Streitig ist der Rentenanspruch des Klägers wegen Erwerbsminderung, insbesondere, ob die hierfür erforderlichen beitragsrechtlichen Voraussetzungen erfüllt sind.

Der 1949 in P., Bosnien/Herzegowina geborene Kläger war nach den vorliegenden Versicherungsunterlagen vom 09.05.1970 bis 15.09.1970 in Slowenien vom 22.09.1970 bis 11.08.1972 in Kroatien und vom 29.08.1972 bis 30.11.1994 sowie vom 10.12.2003 bis 10.01.2004 jeweils in Bosnien-Herzegowina sozialversicherungspflichtig beschäftigt. In der Zeit vom 28.11.1994 bis 29.10.1997 entrichtete er in Deutschland Pflichtbeiträge zur Beklagten. Nach eigenen Angaben war er seinerzeit als Zimmerer beschäftigt.

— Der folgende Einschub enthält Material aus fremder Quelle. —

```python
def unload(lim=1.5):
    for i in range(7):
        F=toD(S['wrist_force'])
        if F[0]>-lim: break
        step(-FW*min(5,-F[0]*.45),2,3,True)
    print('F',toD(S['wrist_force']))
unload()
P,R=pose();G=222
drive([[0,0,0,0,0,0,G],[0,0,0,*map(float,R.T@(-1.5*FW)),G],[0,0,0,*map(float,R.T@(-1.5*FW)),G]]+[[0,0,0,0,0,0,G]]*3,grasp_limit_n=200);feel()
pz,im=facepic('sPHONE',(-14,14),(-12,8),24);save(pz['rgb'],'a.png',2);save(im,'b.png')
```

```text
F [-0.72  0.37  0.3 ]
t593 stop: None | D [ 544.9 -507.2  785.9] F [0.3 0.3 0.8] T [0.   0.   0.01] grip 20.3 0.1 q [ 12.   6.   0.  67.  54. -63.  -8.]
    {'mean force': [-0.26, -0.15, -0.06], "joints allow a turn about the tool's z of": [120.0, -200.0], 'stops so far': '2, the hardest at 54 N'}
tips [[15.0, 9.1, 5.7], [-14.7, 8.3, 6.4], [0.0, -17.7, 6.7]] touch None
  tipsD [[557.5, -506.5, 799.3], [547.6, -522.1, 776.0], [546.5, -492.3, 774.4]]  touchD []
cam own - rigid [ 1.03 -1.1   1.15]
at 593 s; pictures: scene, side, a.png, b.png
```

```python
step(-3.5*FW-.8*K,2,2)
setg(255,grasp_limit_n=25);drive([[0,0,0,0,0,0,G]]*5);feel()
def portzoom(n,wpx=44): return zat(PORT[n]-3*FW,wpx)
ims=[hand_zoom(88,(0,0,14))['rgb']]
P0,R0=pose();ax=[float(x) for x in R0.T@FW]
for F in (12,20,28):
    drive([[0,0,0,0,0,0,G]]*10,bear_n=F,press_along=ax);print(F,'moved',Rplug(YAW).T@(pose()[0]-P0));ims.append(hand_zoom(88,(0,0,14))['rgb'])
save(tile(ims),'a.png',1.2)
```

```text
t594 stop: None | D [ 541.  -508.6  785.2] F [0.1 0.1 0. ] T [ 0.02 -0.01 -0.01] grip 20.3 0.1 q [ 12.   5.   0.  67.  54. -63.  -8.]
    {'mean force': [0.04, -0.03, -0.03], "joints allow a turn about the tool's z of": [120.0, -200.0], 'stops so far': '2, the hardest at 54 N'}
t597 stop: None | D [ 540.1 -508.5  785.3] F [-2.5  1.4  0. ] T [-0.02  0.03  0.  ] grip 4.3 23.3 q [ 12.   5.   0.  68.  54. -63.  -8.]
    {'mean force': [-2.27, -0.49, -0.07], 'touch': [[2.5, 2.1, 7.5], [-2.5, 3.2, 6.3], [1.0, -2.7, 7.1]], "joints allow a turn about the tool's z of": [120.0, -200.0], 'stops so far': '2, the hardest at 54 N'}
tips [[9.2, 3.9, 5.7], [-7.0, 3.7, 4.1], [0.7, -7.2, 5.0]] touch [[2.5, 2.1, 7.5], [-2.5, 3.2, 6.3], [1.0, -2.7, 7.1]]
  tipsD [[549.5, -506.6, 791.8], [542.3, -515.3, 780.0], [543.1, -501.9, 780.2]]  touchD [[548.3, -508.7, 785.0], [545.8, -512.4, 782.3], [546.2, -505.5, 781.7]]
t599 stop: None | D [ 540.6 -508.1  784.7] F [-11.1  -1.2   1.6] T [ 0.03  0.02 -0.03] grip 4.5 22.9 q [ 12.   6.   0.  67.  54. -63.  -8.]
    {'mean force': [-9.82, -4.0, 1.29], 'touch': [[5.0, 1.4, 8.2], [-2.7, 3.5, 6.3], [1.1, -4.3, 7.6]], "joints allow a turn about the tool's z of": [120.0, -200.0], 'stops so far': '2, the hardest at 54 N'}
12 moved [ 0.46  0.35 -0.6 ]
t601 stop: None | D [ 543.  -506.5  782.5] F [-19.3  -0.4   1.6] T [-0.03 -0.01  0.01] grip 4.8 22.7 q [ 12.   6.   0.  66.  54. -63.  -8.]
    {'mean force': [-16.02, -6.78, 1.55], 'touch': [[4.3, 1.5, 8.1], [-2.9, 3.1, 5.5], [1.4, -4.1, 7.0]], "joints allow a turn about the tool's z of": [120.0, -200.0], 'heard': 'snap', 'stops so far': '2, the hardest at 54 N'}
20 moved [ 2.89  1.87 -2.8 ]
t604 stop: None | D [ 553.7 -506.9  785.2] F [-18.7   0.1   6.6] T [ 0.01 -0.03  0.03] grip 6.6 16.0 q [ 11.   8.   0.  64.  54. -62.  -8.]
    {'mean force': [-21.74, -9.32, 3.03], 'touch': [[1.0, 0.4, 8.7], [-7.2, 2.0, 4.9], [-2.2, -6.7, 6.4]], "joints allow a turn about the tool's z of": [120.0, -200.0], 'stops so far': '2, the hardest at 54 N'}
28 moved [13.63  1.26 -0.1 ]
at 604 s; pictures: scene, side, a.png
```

Insgesamt sind bisher 328 auf die Wartezeit anrechenbare Monate von der Beklagten anerkannt.

Auf Antrag des Klägers vom 05.07.2004 hat ihm der Rentenversicherungsträger in Bosnien/Herzegowina eine Invalidenpension zuerkannt. Hierbei wurde ab dem Tag der Untersuchung am 21.10.2004 eine dauernde Leistungseinschränkung im bisherigen Beruf und am allgemeinen Arbeitsmarkt anerkannt. Maßgebend hierfür waren insbesondere die Folgen eines Gehirnschlages, den der Kläger nach seinen Schilderungen Anfang 2004 erlitten hatte. Der bosnische Gutachter hat als Folge des Schlaganfalles ein "organisches Psychosyndrom" und eine "sensomotorische Dysphasie" diagnostiziert; ferner ist als Diagnose "eine chronische Bronchitis" aufgeführt.

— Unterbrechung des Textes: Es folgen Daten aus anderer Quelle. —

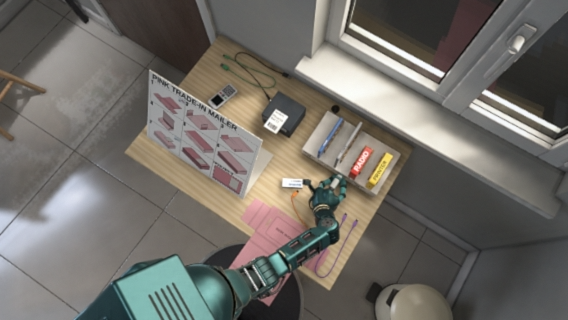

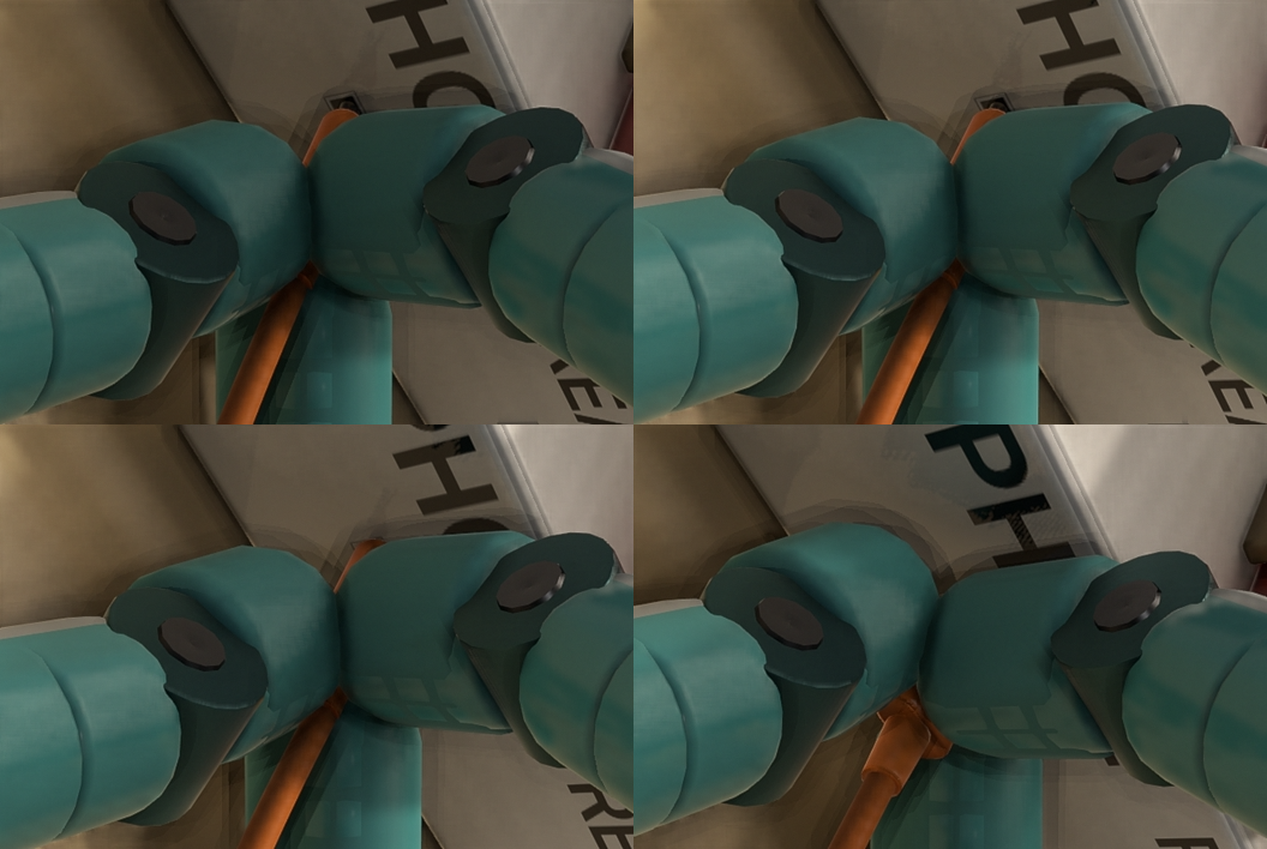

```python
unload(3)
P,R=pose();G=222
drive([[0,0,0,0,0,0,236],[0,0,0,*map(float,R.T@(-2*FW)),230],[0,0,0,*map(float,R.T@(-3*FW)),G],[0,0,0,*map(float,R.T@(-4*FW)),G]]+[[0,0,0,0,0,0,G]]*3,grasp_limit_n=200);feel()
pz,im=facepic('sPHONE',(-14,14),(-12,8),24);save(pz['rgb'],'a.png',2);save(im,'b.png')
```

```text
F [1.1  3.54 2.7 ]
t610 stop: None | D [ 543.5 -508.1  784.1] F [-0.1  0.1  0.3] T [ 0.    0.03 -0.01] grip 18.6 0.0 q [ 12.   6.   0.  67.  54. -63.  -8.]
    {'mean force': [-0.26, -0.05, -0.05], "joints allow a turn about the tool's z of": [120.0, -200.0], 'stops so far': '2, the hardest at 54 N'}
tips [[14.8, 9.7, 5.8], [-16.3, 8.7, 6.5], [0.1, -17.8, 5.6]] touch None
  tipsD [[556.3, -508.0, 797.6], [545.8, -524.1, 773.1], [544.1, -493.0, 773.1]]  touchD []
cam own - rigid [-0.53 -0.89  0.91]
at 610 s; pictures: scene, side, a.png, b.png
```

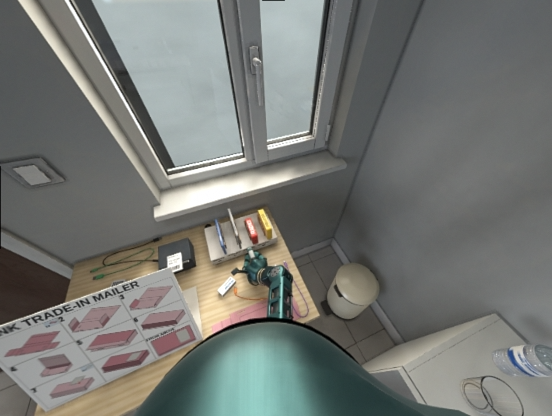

Erst am 09.09.2005 leitete der bosnische Versicherungsträger diesen Rentenantrag vom 05.07.2004- entsprechend dem Sozialversicherungsabkommen - der Beklagten zur weiteren Entscheidung zu. Mit Bescheid vom 30.09.2005 lehnte die Beklagte die Rentengewährung wegen Erwerbsminderung im Wesentlichen mit der Begründung ab, vor Antragstellung seien im Fünfjahreszeitraum vom 05.07.1999 bis 04.07.2004 nur zwei (nach dem deutsch-jugoslawischen Sozialversicherungsabkommen anrechenbare) anstatt der erforderlichen 36 Pflichtbeitragsmonate zurückgelegt worden. Außerdem bestehe weder volle noch teilweise Erwerbsminderung. Dieser Bescheid sowie ein Vormerkungsbescheid über die anerkannten Zeiten - ebenfalls vom 30.09.2005 - ist vom Kläger offenbar nicht angefochten worden.

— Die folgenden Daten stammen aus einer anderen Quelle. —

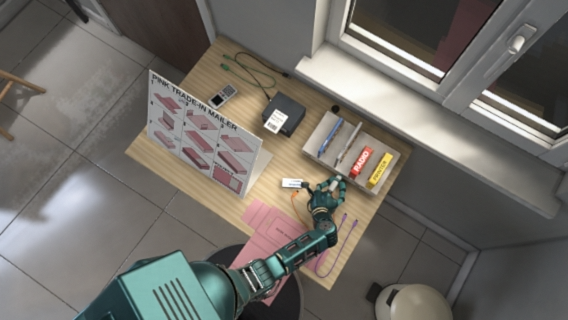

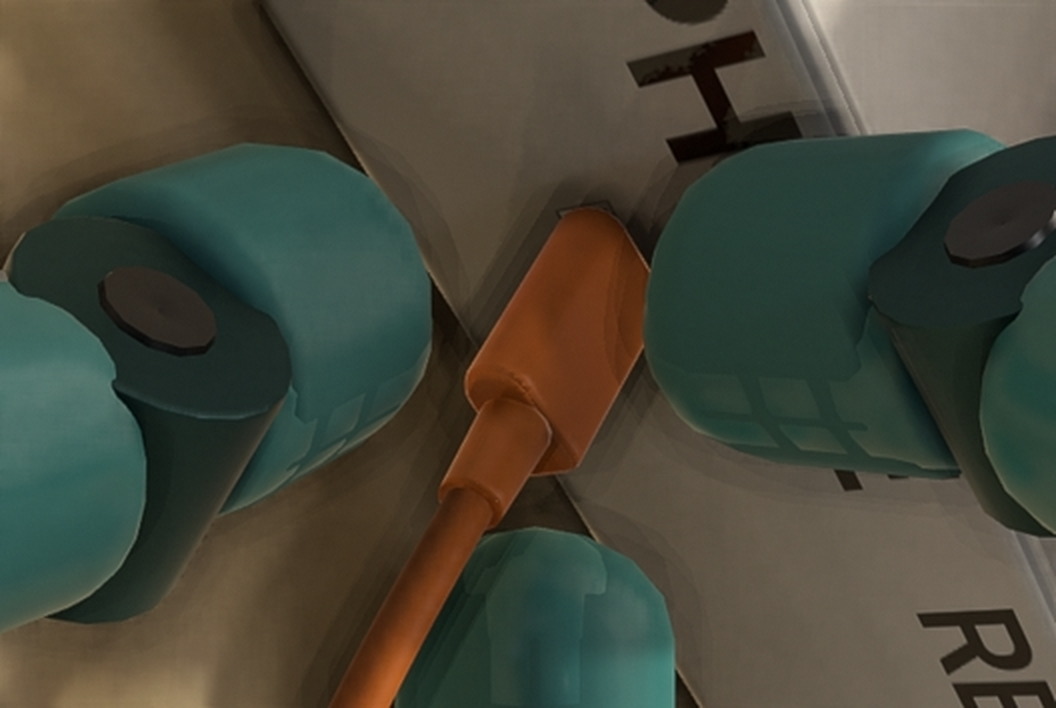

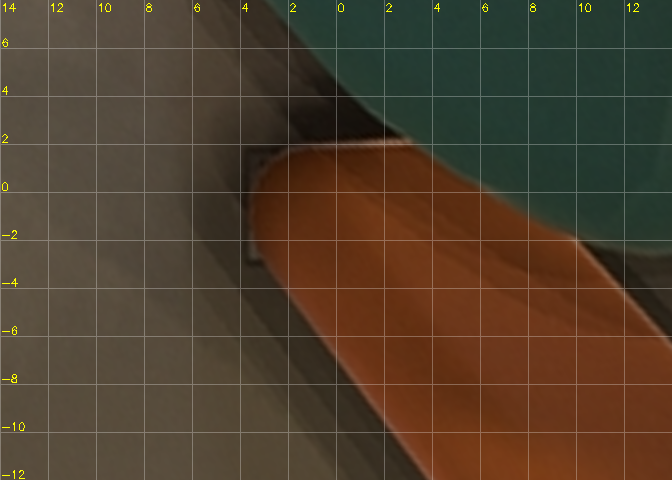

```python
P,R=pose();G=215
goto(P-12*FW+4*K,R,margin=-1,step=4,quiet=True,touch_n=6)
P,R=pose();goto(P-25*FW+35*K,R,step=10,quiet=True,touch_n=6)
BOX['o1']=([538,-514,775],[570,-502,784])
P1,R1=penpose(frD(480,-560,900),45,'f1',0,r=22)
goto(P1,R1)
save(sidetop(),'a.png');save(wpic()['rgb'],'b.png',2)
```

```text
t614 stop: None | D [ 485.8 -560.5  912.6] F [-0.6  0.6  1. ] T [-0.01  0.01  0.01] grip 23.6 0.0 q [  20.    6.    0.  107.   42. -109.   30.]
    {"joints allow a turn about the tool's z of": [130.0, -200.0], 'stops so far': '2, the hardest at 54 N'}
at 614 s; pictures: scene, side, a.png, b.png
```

Am 11.02.2008 stellte der Kläger - vertreten durch seinen (ursprünglichen) Prozessbevollmächtigten - erneut Rentenantrag wegen Erwerbsminderung. Die Beklagte zog vom bosnischen Versicherungsträger Versicherungsnachweise bei.

Mit dem angefochtenen Bescheid vom 18.06.2008 lehnte die Beklagte den Rentenantrag mit der Begründung ab, im maßgeblichen Zeitraum vom 11.02.2003 bis 10.02.2008 seien nur zwei Kalendermonate (vom 10.12.2003 bis 10.01.2004) mit anrechnungsfähigen Beiträgen belegt. Bei diesem Sachverhalt sei das Vorliegen von Erwerbsminderung nicht geprüft worden.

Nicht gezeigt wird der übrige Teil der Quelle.